Mondelez has been expanding its snacking category in particular. As consumers prefer snacking over traditional meals, the company’s core categories — chocolates and biscuits — have historically depicted resilience to economic downturns and pricing actions. Consumers in developed countries consider chocolates and biscuits as affordable indulgences and one of the most-valued snacking products.

The company’s core chocolate and biscuit categories registered double-digit growth in the third quarter of 2023, including a 12.4% surge in biscuits and a 14.9% increase in chocolates.  Management is focused on expanding these categories as these have considerable scope for consumption growth. Mondelez had earlier stated that it intends to generate around 90% of its revenues through these two core categories in the long run.

Mondelez has always been keen on expanding its business through acquisitions and alliances. In the third quarter of 2022, the company unveiled that it had closed the Ricolino buyout, which is expected to double the size of its Mexico business. In August 2022, it closed the buyout of Clif Bar. Contributions from the Ricolino and Clif Bar buyouts boosted net revenues in the third quarter of 2023.
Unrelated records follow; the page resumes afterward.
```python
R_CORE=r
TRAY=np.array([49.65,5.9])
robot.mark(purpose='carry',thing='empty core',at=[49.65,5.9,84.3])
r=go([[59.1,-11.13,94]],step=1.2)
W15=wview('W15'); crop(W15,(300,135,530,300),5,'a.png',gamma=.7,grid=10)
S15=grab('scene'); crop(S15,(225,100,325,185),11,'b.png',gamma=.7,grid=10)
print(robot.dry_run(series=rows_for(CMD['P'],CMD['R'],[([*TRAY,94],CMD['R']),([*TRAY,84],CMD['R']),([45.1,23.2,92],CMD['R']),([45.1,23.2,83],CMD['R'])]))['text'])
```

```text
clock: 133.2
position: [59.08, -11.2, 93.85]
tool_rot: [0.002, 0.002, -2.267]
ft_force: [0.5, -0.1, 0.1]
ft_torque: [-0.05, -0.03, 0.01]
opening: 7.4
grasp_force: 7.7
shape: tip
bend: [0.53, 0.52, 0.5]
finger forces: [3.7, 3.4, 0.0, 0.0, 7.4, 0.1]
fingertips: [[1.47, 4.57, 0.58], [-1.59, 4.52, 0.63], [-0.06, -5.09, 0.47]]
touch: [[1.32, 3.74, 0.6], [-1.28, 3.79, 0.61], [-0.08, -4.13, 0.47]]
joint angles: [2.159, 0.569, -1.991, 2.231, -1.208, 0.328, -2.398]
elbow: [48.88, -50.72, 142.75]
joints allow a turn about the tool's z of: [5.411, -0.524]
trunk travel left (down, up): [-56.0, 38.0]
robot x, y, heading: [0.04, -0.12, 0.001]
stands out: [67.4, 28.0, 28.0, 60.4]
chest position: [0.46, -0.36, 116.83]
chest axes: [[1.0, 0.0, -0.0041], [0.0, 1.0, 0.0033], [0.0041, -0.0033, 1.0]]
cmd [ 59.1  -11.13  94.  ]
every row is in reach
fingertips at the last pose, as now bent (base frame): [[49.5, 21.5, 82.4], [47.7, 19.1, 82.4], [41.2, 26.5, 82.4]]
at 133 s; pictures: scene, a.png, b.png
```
Mondelez acquired the Chipita S.A. business in January 2022, which is a major producer of sweet and salty snacks in Central and Eastern Europe. Prior to this, in 2021, Mondelez took over a renowned sports performance and active nutrition brand — Grenade. Further, MDLZ acquired an Australia-based food company — Gourmet Food Holdings — which operates in the premium biscuit and cracker category. Mondelez completed the acquisition of Hu Master Holdings, the parent company of Hu Products, on Jan 4, 2021.

Cost Inflation Persists

Mondelez has been battling cost inflation for a while now. Although offset by pricing, product mix and lower manufacturing expenses, the company’s adjusted gross margin was affected by escalated raw material and transportation costs in the third quarter of 2023. The adjusted operating margin was also partially hurt by input cost inflation. In its third-quarter 2023 earnings release, Mondelez stated that it still expects a double-digit increase in inflation.

Wrapping Up

Continuous reinvestments in its brands and capabilities (such as digital), along with impressive revenue growth management and portfolio-reshaping efforts, place Mondelez well for future growth. A strong year-to-date performance encouraged management to raise its 2023 organic net revenue and bottom-line guidance.

Mondelez now expects 2023 organic net revenue growth of 14-15% compared with the growth of more than 12% projected earlier. Management anticipates adjusted earnings per share (EPS) growth on a cc basis of more than 16%, up from more than 12% growth forecast before.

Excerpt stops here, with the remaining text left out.